Une aventure de médiation scientifique : avec le Lycée Jean Monnet, la physiologie en apesanteur !
Publié par Genopolys Montpellier, le 17 mai 2021 1.2k
Chaque année, le Centre National d’Etudes Spatiales (CNES) lance un appel d’offre pour le projet Parabole des lycéens : les élèves doivent proposer des expériences scientifiques réalisées en pesanteur normale, mais dont les résultats seraient intéressants à comparer à ceux obtenus en impesanteur. Si leur projet est sélectionné (3 lycées par an), tout le groupe se rend à Mérignac durant une petite semaine, dans les locaux de Novespace, pour installer les expériences à bord de l’Airbus A 310 0G de Novespace. Dans cet avion, grâce à des manœuvres spécifiques permettant une trajectoire formant une succession de paraboles, il est possible de vivre 31 fois 20 secondes d’impesanteur (encadrées par 62 fois 25 secondes environ d’hyperpesanteur : 1,8g). Lors de ce vol, 1 à 2 personnes (majeures) du groupe réalisent les expériences en impesanteur.
Anne Galleron, professeure de SVT au lycée Jean Monnet et passionnée d’espace, s’est lancée dans cette aventure avec un groupe d’élèves. Un projet de longue haleine, dans lequel elle m’a proposé de m’impliquer en 2018.
Je suis Marie Péquignot, chercheuse Inserm, travaillant sur les maladies de la vue à l’Institut des Neurosciences de Montpellier, et depuis de nombreuses années, je suis médiatrice scientifique. Ces dernières années, j’y consacre la majeure partie de mon temps, essentiellement à Genopolys, une Unité d’Accompagnement à la Recherche, dont une mission principale est de favoriser la rencontre entre sciences et société.
J’ai rencontré Anne dans ce cadre : j’avais participé à un speed-dating avec ses élèves sur les métiers de la science, organisé par Magali Kitzmann, chercheuse CNRS et médiatrice à plein temps à Genopolys. Elle m’avait alors invitée à donner une conférence « Œil et Art » dans le lycée, du temps où l’œil était au programme de 1ère. Le courant était passé, et lorsqu’elle m’a proposé de rejoindre l’équipe du projet Parabole du lycée Jean Monnet, j’ai trouvé l’aventure alléchante, et je me suis lancée !
Quatre expériences étaient proposées dans notre dossier de réponse à l’appel d’offre :
Expérience 1 - L’étude de la fréquence cardiaque à l’effort
Expérience 2 - Le réchauffement de la main après l’avoir refroidie ou son refroidissement après l’avoir réchauffée
Expérience 3 - La vitesse d’une réaction enzymatique catalysée par la glucose oxydase, en mesurant la diminution de l’oxygène
Expérience 4 - La vitesse de l’analyse visuelle, dans 3 petits tests visuels de difficulté d’analyse croissante
Pour chacune, les élèves des 3 niveaux (2nde, 1ère, Terminales) du lycée ont travaillé sur la mise en place des expériences, pour les rendre les plus reproductibles possibles d’une séance à l’autre : quel matériel utiliser et comment mettre en œuvre l’expérience.
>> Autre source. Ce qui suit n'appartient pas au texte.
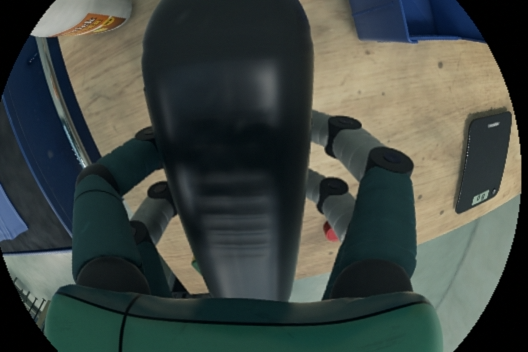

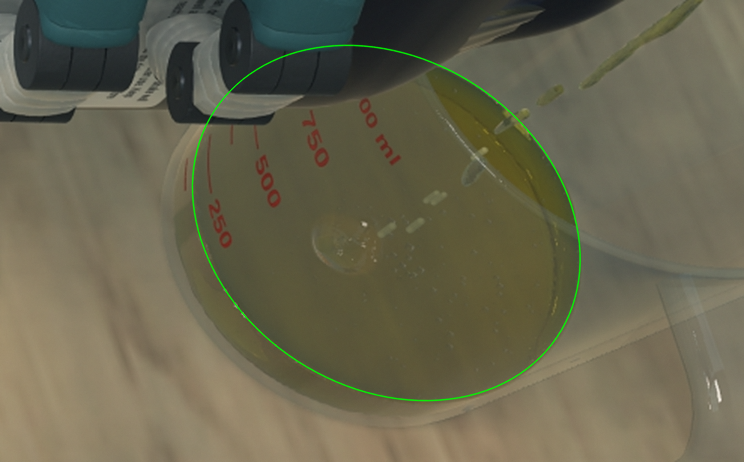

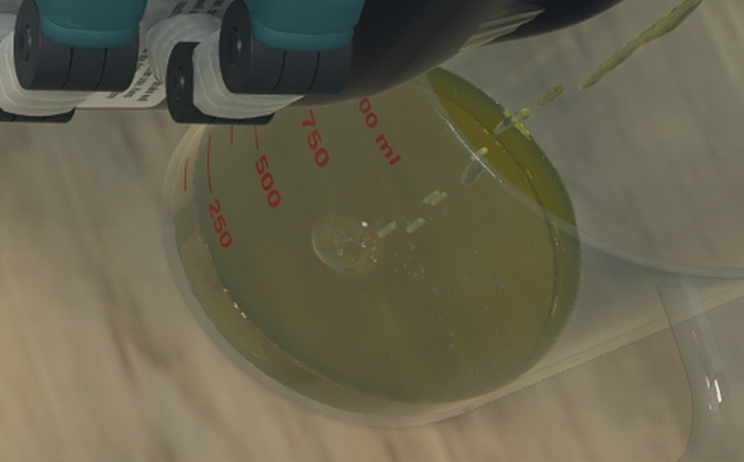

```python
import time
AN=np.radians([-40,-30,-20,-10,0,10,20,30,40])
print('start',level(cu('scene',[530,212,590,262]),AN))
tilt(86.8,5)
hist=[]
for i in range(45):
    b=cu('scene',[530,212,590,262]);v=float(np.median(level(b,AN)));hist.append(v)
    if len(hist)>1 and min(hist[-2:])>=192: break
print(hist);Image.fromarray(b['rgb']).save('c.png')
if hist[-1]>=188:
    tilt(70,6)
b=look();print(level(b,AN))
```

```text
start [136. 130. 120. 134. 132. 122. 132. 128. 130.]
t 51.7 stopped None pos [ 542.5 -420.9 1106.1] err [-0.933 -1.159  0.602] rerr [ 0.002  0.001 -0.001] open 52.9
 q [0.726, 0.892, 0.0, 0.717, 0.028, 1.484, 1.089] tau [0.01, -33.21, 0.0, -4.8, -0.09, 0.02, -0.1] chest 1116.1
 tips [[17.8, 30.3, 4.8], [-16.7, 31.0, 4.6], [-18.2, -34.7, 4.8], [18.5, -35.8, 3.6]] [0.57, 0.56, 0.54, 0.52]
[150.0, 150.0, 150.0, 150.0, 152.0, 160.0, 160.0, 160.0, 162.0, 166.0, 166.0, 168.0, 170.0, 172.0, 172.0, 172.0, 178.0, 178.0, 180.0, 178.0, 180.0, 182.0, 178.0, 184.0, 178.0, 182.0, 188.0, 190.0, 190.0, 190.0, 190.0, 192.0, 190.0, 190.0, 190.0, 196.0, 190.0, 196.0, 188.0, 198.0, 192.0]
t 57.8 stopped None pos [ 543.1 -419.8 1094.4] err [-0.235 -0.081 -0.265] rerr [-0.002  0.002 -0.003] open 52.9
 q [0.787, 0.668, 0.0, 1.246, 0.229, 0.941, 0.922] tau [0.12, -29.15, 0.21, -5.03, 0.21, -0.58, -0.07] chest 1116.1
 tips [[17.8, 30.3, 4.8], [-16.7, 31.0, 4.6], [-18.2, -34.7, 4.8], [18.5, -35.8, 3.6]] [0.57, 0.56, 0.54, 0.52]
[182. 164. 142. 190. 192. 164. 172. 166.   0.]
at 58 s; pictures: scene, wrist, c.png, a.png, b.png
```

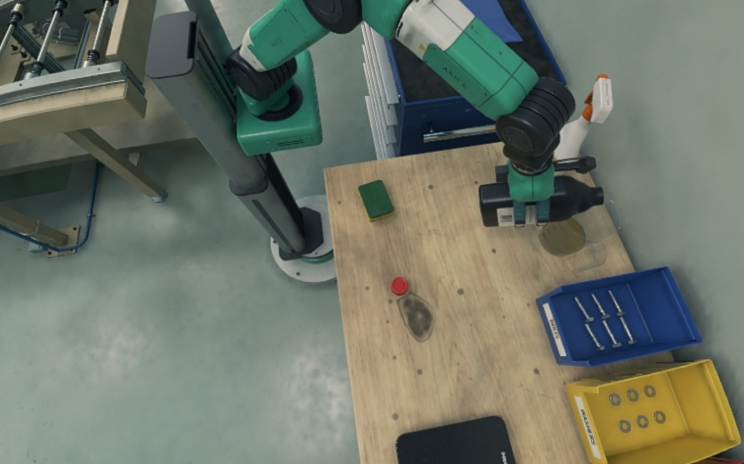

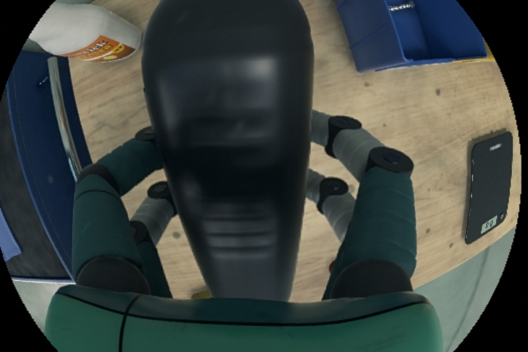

Il fallait également adapter les conditions pour qu’elles soient réalisables en apesanteur en toute sécurité, et dans un temps très court : en effet, le temps d’impesanteur à chaque parabole étant de 20 secondes, il fallait que chaque expérience tienne dans ce court délai.
Toutes ces mises en place ont été l’occasion de discuter avec les élèves sur les étapes de la démarche scientifique :
ETAPE 1 : nous avons émis des hypothèses. Pour la fréquence cardiaque à l’effort, l’hypothèse était qu’elle serait plus basse, le cœur ayant moins d’efforts à faire en impesanteur. Pour le réchauffement et le refroidissement de la main, les élèves s’attendaient à ce que ce soit plus lent en impesanteur, car il a été montré que le sang circule moins dans les extrémités dans cette condition, pour la vitesse de la réaction enzymatique, ils partaient du principe qu’elle serait plus rapide, l’absence de pesanteur pouvant impliquer une plus grande liberté pour l’enzyme et donc plus de rencontres avec le substrat. Enfin, pour la vision, l’hypothèse était que plus la tâche était compliquée, plus l’impesanteur perturberait l’analyse.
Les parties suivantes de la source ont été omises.